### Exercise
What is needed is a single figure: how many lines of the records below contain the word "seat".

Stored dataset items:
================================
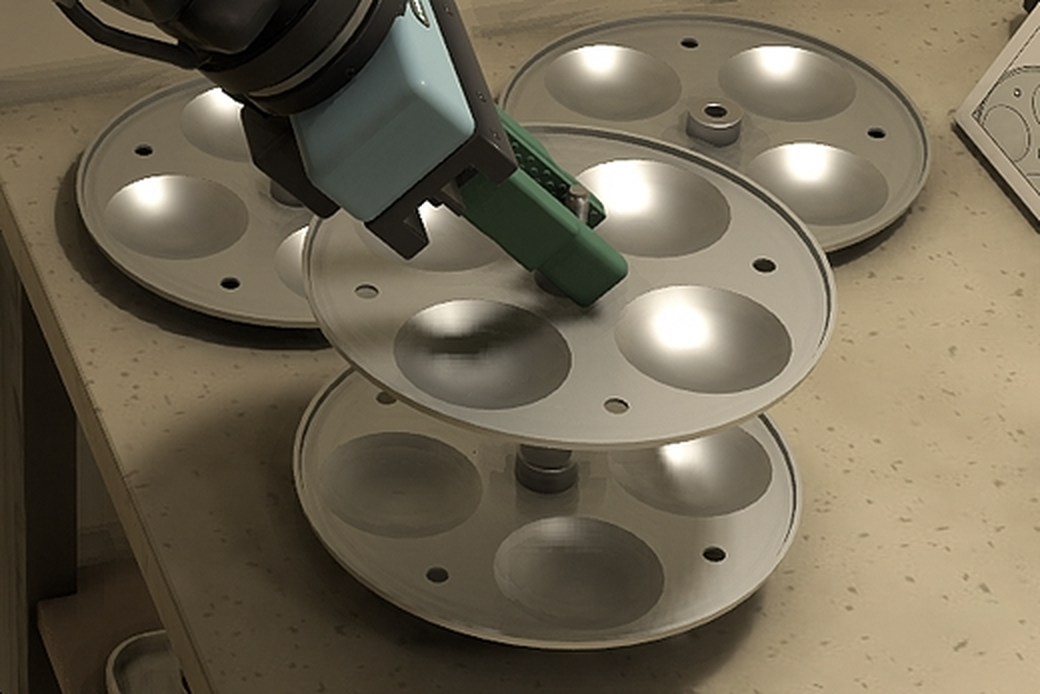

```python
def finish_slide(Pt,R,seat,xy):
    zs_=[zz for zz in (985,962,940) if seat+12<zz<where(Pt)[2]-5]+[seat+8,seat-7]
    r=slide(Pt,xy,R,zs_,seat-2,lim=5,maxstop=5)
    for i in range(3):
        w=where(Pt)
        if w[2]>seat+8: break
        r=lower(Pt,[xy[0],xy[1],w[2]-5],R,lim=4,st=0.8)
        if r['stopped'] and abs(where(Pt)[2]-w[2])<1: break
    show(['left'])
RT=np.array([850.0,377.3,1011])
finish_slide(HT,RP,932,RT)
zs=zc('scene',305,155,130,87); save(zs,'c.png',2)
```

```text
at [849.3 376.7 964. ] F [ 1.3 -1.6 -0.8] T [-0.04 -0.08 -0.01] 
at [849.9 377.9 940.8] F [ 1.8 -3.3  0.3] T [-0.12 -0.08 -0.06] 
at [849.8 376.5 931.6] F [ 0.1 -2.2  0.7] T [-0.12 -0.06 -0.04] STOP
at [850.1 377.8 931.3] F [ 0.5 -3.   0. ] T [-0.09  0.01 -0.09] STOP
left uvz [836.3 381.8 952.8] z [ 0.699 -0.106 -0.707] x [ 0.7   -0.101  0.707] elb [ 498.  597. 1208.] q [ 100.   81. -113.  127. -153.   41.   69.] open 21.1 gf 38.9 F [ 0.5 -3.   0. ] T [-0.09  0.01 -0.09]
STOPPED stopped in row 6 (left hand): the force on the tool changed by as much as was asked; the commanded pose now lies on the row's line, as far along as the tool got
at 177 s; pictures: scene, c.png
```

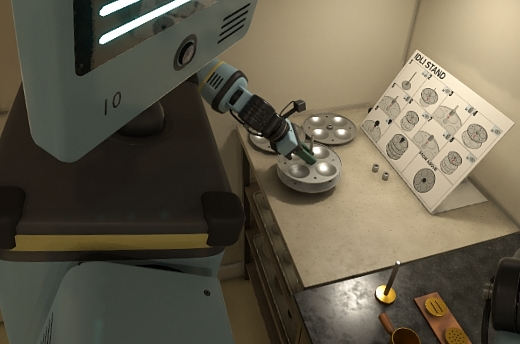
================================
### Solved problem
4